It was a moment deemed nearly impossible after a decade of impunity: a senior Syrian intelligence officer sentenced to life in prison for helping lead the horrors of one of modern history’s most brutal wars.
But when Anwar Raslan, a former colonel in Bashar al-Assad’s forces, bowed to his fate, the survivors of the barbaric torture regime he helped lead finally had something to cling to.
The clinical tranquility of a German courtroom could not have been more at odds with the former empire of Raslan, Syria’s terrifying dungeons, which harbored death and suffering on an industrial scale during a conflict still feared for its unbridled brutality. . But as the verdict was read, victims and family members felt a rare moment of justice — a concept so elusive in Syria, it had almost become obsolete.
The ruling marks the first time a senior member of Assad’s security state has been convicted of wartime atrocities and follows a series of failed attempts to do so by relatives of tens of thousands of missing persons and an international community unable or unwilling to to take up the matter. more prominent targets.
For victims and their families, the symbolism was powerful, as was the precedent.

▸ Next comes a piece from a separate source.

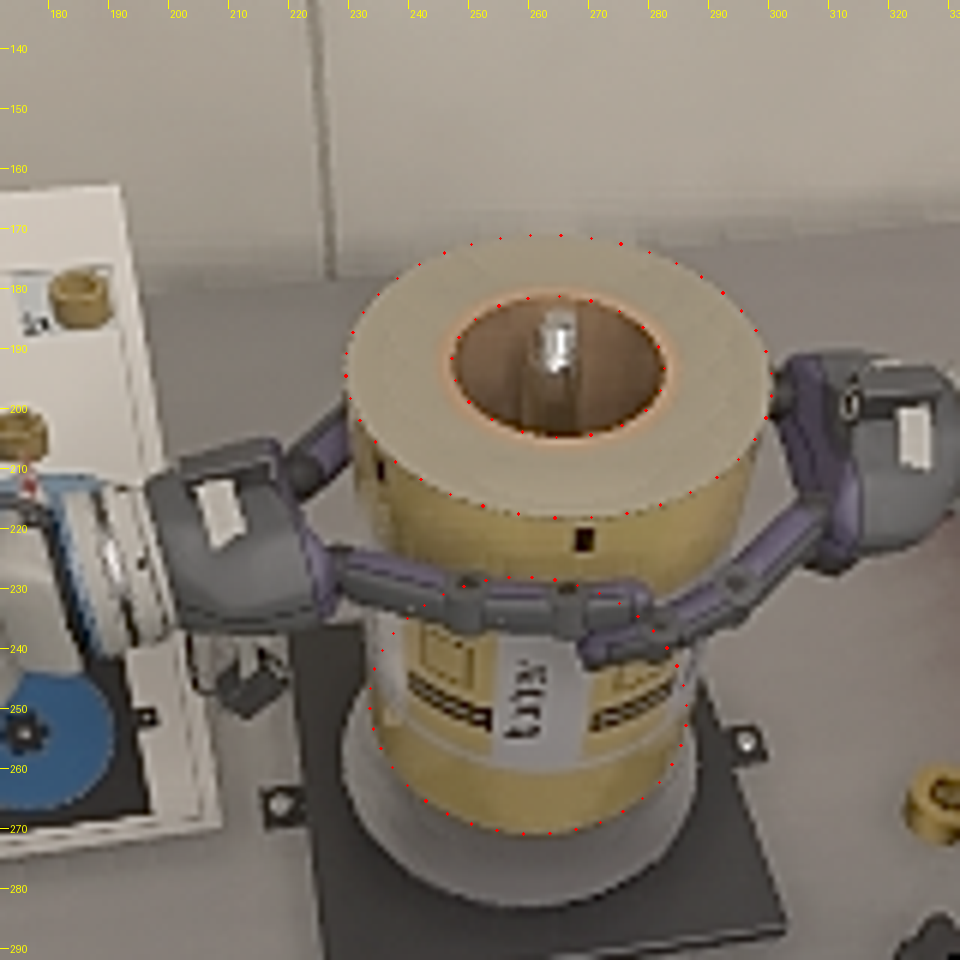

While Assad and his inner sanctuary remain well out of the reach of international justice, the verdict complicates the Syrian leader’s crawl toward normalization with a world that had largely exiled him.
Assad and his accomplices have so far averted a myriad of crimes: using poison gas on their people, inflicting famine, and forcibly displacing millions, among other charges of war crimes. Throughout it all, Syria’s infamous prisons have been at the center of systematic suffering and even extermination.
But Raslan’s conviction, as well as a year ago of a man believed to be a security officer, Eyad al-Gharib, paves the way for greater accountability. It also adds to evidence painstakingly built by international bodies and non-governmental organizations, who refuse to let Syria’s atrocities disappear without recourse.
The regional states of Jordan and the UAE, long-standing pariahs, have taken recent steps to reinstate Assad. This week came a new suggestion to allow Syria back into the Arab world — a move that heavyweights Saudi Arabia and Egypt are known not to oppose.
Raslan was tried under the legal principle of universal jurisdiction, which allows for the prosecution of crimes in one country, even if they have taken place elsewhere.
It was no coincidence that the trial took place in Germany; Raslan had applied for asylum there after fleeing Syria via Jordan. Germany, unlike many other Western states, has shown a rare enthusiasm in trying alleged perpetrators of international crimes against humanity on its territory, including cases against members of the Islamic State who committed genocide against Yazidis, as well as cases in the aftermath. of massacres in the Democratic Republic of the Congo and Rwanda.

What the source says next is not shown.